Jake will have an MRI in a few weeks and start wearing the Optune device again today. He will stay on the monthly cycle of Temozolomide pills, 5 days in a row once a month for the forseeable future. And he will try and take advantage of every day that he is given. At this juncture, all we can do is continue to pray. Pray that the radiation worked. Pray the the maliganant cells do not divide. Pray that Jakes body can regain strength and that his immune system will work at full capacity. And pray with gratitude for the goodness God continues to shower down on us.

9 comments:

Daniel Carr said...

Wendy and I are so glad I got to see you two for a few minutes at the airport. I'm sorry our trips didn't overlap for a longer visit, but it was a tender mercy to at least be able to offer a hug and a small part of the love and faith we are sending out to your family. We'll be thinking of you again on Sunday evening and praying for many clean scans.

Lee said...

Thanks for all these details Jord. I love being kept abreast of everything that's going on with you guys. It makes me feel like I'm on this journey with you even though we live far apart and don't see each other very often. I know you know that I pray for Jake and your family every day so at least I feel like I'm doing a little something to help. As always, I'm so touched by your positive attitude and for Jake's desire to keep fighting. It's so inspirational! I love you guys.

Kirsten said...

We love you guys and thanks for taking the time to keep us updated on how things are going. Jacob is very lucky to have such a wonderful wife and kids. I'm so thankful you are there for him during this difficult time. We love you guys and continue to pray for all of you.

Kirsten said...

We love you guys and thanks for taking the time to keep us updated on how things are going. Jacob is very lucky to have such a wonderful wife and kids. I'm so thankful you are there for him during this difficult time. We love you guys and continue to pray for all of you.

Kirsten said...

We love you guys and thanks for taking the time to keep us updated on how things are going. Jacob is very lucky to have such a wonderful wife and kids. I'm so thankful you are there for him during this difficult time.

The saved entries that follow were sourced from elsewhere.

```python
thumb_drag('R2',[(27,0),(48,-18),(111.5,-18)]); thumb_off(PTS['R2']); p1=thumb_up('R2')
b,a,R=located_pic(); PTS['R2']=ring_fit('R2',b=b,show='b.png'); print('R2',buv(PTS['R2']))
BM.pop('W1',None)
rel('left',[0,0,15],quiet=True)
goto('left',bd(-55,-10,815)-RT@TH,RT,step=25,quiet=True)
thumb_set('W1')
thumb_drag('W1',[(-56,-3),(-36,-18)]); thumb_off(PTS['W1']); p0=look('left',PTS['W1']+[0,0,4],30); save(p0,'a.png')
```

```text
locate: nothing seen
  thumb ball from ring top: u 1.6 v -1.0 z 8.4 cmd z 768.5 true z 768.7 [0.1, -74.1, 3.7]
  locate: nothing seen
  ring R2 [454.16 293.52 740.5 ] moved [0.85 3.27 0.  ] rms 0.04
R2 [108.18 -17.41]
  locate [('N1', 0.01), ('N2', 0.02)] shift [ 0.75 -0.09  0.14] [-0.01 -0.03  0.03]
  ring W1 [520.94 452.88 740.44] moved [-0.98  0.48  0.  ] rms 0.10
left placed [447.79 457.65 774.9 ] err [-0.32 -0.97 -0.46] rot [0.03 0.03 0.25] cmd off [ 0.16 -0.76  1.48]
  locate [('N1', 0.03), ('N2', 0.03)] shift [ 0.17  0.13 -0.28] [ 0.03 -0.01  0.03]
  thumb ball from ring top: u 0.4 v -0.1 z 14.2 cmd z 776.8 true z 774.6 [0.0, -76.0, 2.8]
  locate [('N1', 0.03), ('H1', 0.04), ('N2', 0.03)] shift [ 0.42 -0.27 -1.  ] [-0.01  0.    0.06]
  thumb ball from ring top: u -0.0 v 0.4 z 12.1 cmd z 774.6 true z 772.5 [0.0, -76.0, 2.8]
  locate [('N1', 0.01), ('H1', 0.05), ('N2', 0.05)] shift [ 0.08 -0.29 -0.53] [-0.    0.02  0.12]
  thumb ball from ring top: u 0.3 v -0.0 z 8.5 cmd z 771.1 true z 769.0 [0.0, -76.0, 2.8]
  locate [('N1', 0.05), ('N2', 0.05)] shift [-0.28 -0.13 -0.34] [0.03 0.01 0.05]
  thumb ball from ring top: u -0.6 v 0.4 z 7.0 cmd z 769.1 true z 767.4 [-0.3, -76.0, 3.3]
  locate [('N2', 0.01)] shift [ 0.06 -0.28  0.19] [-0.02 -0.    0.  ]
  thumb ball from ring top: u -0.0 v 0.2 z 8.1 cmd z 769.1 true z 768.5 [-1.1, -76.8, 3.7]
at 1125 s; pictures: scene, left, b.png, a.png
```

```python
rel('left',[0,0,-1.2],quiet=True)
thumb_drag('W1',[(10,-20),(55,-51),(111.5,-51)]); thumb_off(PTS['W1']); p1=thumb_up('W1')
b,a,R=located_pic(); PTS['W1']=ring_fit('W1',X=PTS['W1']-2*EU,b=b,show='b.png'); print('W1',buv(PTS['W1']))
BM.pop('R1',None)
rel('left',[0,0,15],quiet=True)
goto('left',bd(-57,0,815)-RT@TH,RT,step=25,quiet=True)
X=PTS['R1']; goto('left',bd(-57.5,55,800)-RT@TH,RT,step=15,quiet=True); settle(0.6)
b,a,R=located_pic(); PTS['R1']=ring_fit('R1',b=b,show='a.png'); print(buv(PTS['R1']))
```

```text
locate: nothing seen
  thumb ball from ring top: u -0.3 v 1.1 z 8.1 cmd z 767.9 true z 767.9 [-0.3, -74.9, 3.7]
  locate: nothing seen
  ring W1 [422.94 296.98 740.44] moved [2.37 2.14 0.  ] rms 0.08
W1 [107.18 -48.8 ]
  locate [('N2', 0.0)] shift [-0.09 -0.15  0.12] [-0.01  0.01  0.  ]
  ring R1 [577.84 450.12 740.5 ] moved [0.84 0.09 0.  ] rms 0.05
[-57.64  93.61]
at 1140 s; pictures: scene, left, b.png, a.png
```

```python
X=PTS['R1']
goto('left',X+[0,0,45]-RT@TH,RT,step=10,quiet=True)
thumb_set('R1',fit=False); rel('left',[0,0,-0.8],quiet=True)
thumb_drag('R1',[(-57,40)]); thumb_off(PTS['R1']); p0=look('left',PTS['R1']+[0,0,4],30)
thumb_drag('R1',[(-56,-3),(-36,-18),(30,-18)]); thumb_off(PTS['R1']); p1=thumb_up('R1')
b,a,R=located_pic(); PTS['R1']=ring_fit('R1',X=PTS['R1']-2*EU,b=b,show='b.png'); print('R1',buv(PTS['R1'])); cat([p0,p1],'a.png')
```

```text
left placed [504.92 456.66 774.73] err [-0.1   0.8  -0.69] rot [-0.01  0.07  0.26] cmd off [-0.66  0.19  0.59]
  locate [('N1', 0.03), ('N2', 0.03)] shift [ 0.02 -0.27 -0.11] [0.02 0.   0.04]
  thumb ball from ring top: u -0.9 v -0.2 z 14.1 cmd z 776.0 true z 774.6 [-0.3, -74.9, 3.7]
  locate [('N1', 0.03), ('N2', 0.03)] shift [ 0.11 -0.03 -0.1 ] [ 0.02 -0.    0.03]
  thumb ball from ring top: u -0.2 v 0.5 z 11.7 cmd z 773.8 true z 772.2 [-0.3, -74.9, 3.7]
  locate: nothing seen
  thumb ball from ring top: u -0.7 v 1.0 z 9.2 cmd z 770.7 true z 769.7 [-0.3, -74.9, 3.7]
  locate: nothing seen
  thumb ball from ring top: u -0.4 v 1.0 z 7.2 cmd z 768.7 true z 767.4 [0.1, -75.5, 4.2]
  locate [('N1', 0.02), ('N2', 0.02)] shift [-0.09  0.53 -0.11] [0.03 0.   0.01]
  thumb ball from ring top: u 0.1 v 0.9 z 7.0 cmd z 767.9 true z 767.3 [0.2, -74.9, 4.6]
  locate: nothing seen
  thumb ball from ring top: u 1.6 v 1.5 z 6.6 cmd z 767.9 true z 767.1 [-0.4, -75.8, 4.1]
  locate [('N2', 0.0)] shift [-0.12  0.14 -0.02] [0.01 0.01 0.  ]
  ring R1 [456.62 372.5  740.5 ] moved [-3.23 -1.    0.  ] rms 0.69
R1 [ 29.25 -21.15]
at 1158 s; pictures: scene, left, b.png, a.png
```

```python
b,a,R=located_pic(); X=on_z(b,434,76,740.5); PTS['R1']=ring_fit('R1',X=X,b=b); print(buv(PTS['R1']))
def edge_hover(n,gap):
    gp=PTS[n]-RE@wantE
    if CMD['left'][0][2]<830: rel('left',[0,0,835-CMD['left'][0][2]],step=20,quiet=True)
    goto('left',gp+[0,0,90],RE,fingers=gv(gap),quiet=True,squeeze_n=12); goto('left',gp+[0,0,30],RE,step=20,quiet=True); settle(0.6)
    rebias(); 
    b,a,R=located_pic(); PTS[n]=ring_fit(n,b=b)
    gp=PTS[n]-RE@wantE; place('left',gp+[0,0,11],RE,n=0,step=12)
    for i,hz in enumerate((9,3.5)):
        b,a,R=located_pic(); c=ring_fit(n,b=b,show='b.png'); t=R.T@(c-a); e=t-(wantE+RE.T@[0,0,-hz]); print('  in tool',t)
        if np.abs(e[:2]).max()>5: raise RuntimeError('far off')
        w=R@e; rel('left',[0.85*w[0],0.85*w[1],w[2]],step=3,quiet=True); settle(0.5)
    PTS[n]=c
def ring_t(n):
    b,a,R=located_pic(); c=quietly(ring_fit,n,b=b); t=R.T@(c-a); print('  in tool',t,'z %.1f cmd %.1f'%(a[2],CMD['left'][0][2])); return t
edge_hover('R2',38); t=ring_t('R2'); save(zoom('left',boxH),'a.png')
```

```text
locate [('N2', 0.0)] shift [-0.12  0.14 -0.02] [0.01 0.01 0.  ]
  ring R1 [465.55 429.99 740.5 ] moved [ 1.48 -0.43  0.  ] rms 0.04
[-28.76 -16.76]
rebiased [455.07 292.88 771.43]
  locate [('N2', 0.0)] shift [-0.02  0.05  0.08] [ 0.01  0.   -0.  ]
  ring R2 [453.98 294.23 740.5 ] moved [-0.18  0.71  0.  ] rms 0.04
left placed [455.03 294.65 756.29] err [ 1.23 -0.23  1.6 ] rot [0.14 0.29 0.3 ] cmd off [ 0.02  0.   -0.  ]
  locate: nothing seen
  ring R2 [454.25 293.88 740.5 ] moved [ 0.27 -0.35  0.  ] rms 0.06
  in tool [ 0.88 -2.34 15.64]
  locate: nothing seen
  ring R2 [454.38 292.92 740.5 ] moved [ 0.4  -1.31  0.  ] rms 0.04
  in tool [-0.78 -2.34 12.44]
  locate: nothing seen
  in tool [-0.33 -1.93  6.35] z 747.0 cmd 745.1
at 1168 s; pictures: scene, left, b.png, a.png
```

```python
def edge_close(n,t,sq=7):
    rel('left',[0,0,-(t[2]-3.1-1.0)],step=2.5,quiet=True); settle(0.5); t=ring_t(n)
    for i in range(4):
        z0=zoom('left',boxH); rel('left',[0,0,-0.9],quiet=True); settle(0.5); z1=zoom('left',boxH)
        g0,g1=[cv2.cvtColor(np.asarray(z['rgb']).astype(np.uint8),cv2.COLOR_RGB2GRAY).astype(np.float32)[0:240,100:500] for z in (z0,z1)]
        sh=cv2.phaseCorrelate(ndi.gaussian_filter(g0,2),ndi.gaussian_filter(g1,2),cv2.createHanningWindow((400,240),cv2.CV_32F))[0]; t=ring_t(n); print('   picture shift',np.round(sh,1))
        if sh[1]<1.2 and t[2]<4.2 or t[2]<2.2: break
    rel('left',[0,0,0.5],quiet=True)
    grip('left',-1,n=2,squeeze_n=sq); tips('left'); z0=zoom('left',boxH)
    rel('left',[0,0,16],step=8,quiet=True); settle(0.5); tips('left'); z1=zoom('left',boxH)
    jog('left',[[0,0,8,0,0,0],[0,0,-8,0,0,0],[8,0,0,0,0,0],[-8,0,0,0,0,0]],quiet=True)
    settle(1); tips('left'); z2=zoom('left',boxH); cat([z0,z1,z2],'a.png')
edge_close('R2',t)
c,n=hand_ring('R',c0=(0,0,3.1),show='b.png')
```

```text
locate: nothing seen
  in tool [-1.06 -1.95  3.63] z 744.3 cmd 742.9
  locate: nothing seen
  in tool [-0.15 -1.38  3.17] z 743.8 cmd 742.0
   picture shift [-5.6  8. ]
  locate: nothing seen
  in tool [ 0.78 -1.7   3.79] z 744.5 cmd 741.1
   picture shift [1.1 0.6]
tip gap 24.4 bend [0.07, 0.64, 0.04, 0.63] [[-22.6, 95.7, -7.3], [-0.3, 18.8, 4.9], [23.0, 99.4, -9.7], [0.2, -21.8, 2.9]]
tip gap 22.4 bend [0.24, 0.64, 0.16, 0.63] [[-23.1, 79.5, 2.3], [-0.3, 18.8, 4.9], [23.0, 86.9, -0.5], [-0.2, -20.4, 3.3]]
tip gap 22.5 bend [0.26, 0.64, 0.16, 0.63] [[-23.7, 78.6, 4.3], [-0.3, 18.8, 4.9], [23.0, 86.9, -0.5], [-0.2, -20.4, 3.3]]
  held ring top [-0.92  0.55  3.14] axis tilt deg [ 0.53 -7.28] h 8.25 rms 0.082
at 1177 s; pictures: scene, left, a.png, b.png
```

We love you guys and continue to pray for all of you.

CHammerle said...

Thanks for the update! Thinking about you guys and your little ones daily. Wishing you all strength, comfort, and peace.

Unknown said...

I am always so glad to when you post an update. There are so many of us that love you both. Your family is always in my thoughts and prayers and I feel so blessed that we were able to remain in the same ward. You are both an inspiration to me and I pray that our gracious Father in Heaven will continue to bless your family and give you strength, comfort, peace and time together. Much love, Jacqui Bennion

Jessica Black Robertson said...

Thank you so much for posting all the details of this last month. You are both doing such a wonderful job fighting this thing!! I'm so sorry you have to go through this. We love you all so much!!

Vonnie said...

Thanks, Jord, for your post. It is inspiring to know that you and Jake are tough and resilient, faithful and true. We cannot know how difficult your circumstances are, but you definitely deserve our admiration. You have a wonderful ability to write clearly, descriptively, and accurately. Thanks for your observations, and thanks to you and Jake for your resilience and toughness. We love you and the kids so much, and are so grateful that you have been here with us most recently.